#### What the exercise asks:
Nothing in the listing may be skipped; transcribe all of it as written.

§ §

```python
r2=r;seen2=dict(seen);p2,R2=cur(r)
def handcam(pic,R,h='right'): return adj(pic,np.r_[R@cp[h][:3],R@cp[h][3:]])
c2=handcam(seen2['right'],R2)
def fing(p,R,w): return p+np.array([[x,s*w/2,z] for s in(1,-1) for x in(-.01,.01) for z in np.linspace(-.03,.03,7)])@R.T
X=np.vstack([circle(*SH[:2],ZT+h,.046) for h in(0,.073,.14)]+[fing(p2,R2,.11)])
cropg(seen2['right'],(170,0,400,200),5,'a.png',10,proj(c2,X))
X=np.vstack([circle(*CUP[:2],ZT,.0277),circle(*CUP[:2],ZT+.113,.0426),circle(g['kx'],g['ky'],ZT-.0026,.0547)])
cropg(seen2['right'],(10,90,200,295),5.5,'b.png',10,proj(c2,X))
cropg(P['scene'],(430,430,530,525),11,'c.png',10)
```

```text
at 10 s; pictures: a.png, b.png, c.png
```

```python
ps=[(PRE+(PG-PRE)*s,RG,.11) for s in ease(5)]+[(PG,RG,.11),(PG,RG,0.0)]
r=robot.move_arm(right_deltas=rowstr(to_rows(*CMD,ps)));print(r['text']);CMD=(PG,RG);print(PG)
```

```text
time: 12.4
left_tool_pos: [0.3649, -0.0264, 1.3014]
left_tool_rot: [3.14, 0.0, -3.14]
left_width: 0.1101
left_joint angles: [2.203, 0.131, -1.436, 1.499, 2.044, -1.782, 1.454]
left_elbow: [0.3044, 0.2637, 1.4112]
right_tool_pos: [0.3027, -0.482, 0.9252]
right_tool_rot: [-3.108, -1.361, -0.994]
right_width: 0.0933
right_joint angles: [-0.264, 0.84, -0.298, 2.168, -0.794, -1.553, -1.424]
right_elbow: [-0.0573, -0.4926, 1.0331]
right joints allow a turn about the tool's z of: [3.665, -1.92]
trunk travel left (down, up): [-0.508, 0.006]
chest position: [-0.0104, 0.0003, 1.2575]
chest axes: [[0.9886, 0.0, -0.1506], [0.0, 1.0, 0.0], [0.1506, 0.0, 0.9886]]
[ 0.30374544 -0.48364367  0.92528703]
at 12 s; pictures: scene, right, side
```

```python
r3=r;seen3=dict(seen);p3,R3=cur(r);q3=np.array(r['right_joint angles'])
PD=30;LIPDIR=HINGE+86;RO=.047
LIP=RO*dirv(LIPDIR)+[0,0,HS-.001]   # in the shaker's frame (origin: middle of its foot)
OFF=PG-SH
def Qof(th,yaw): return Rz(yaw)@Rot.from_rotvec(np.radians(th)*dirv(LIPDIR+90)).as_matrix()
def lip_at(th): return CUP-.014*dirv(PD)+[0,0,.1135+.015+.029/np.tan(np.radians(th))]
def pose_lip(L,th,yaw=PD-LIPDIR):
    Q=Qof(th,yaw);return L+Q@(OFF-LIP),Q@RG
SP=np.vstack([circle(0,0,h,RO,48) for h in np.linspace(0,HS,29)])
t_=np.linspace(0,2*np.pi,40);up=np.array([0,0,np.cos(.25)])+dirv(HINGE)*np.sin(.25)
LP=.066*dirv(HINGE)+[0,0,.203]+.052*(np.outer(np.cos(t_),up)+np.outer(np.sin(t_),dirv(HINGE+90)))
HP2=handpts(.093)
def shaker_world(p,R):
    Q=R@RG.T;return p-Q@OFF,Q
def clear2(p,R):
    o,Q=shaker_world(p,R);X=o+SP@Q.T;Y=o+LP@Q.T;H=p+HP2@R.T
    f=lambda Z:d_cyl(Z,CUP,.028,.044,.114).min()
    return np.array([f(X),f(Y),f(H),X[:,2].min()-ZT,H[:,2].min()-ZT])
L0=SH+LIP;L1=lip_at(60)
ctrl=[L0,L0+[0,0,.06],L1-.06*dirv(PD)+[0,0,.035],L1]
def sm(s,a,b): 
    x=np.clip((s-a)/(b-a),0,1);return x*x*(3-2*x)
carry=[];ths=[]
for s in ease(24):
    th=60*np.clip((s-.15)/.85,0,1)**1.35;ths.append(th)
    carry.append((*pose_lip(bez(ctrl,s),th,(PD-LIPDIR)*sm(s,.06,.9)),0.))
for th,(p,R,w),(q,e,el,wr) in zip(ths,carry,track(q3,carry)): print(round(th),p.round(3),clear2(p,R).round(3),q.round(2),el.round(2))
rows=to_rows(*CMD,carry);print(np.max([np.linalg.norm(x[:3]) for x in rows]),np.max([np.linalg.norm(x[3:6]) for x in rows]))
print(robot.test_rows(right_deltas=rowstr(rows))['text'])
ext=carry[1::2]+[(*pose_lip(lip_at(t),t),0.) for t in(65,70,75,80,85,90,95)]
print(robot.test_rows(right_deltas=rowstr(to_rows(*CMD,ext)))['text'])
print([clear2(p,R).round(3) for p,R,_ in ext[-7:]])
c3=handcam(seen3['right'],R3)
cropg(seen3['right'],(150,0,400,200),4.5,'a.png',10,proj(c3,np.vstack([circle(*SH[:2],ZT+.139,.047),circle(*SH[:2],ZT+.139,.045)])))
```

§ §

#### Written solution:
```python
r2=r;seen2=dict(seen);p2,R2=cur(r)
def handcam(pic,R,h='right'): return adj(pic,np.r_[R@cp[h][:3],R@cp[h][3:]])
c2=handcam(seen2['right'],R2)
def fing(p,R,w): return p+np.array([[x,s*w/2,z] for s in(1,-1) for x in(-.01,.01) for z in np.linspace(-.03,.03,7)])@R.T
X=np.vstack([circle(*SH[:2],ZT+h,.046) for h in(0,.073,.14)]+[fing(p2,R2,.11)])
cropg(seen2['right'],(170,0,400,200),5,'a.png',10,proj(c2,X))
X=np.vstack([circle(*CUP[:2],ZT,.0277),circle(*CUP[:2],ZT+.113,.0426),circle(g['kx'],g['ky'],ZT-.0026,.0547)])
cropg(seen2['right'],(10,90,200,295),5.5,'b.png',10,proj(c2,X))
cropg(P['scene'],(430,430,530,525),11,'c.png',10)
```

```text
at 10 s; pictures: a.png, b.png, c.png
```

```python
ps=[(PRE+(PG-PRE)*s,RG,.11) for s in ease(5)]+[(PG,RG,.11),(PG,RG,0.0)]
r=robot.move_arm(right_deltas=rowstr(to_rows(*CMD,ps)));print(r['text']);CMD=(PG,RG);print(PG)
```

```text
time: 12.4
left_tool_pos: [0.3649, -0.0264, 1.3014]
left_tool_rot: [3.14, 0.0, -3.14]
left_width: 0.1101
left_joint angles: [2.203, 0.131, -1.436, 1.499, 2.044, -1.782, 1.454]
left_elbow: [0.3044, 0.2637, 1.4112]
right_tool_pos: [0.3027, -0.482, 0.9252]
right_tool_rot: [-3.108, -1.361, -0.994]
right_width: 0.0933
right_joint angles: [-0.264, 0.84, -0.298, 2.168, -0.794, -1.553, -1.424]
right_elbow: [-0.0573, -0.4926, 1.0331]
right joints allow a turn about the tool's z of: [3.665, -1.92]
trunk travel left (down, up): [-0.508, 0.006]
chest position: [-0.0104, 0.0003, 1.2575]
chest axes: [[0.9886, 0.0, -0.1506], [0.0, 1.0, 0.0], [0.1506, 0.0, 0.9886]]
[ 0.30374544 -0.48364367  0.92528703]
at 12 s; pictures: scene, right, side
```

```python
r3=r;seen3=dict(seen);p3,R3=cur(r);q3=np.array(r['right_joint angles'])
PD=30;LIPDIR=HINGE+86;RO=.047
LIP=RO*dirv(LIPDIR)+[0,0,HS-.001]   # in the shaker's frame (origin: middle of its foot)
OFF=PG-SH
def Qof(th,yaw): return Rz(yaw)@Rot.from_rotvec(np.radians(th)*dirv(LIPDIR+90)).as_matrix()
def lip_at(th): return CUP-.014*dirv(PD)+[0,0,.1135+.015+.029/np.tan(np.radians(th))]
def pose_lip(L,th,yaw=PD-LIPDIR):
    Q=Qof(th,yaw);return L+Q@(OFF-LIP),Q@RG
SP=np.vstack([circle(0,0,h,RO,48) for h in np.linspace(0,HS,29)])
t_=np.linspace(0,2*np.pi,40);up=np.array([0,0,np.cos(.25)])+dirv(HINGE)*np.sin(.25)
LP=.066*dirv(HINGE)+[0,0,.203]+.052*(np.outer(np.cos(t_),up)+np.outer(np.sin(t_),dirv(HINGE+90)))
HP2=handpts(.093)
def shaker_world(p,R):
    Q=R@RG.T;return p-Q@OFF,Q
def clear2(p,R):
    o,Q=shaker_world(p,R);X=o+SP@Q.T;Y=o+LP@Q.T;H=p+HP2@R.T
    f=lambda Z:d_cyl(Z,CUP,.028,.044,.114).min()
    return np.array([f(X),f(Y),f(H),X[:,2].min()-ZT,H[:,2].min()-ZT])
L0=SH+LIP;L1=lip_at(60)
ctrl=[L0,L0+[0,0,.06],L1-.06*dirv(PD)+[0,0,.035],L1]
def sm(s,a,b): 
    x=np.clip((s-a)/(b-a),0,1);return x*x*(3-2*x)
carry=[];ths=[]
for s in ease(24):
    th=60*np.clip((s-.15)/.85,0,1)**1.35;ths.append(th)
    carry.append((*pose_lip(bez(ctrl,s),th,(PD-LIPDIR)*sm(s,.06,.9)),0.))
for th,(p,R,w),(q,e,el,wr) in zip(ths,carry,track(q3,carry)): print(round(th),p.round(3),clear2(p,R).round(3),q.round(2),el.round(2))
rows=to_rows(*CMD,carry);print(np.max([np.linalg.norm(x[:3]) for x in rows]),np.max([np.linalg.norm(x[3:6]) for x in rows]))
print(robot.test_rows(right_deltas=rowstr(rows))['text'])
ext=carry[1::2]+[(*pose_lip(lip_at(t),t),0.) for t in(65,70,75,80,85,90,95)]
print(robot.test_rows(right_deltas=rowstr(to_rows(*CMD,ext)))['text'])
print([clear2(p,R).round(3) for p,R,_ in ext[-7:]])
c3=handcam(seen3['right'],R3)
cropg(seen3['right'],(150,0,400,200),4.5,'a.png',10,proj(c3,np.vstack([circle(*SH[:2],ZT+.139,.047),circle(*SH[:2],ZT+.139,.045)])))
```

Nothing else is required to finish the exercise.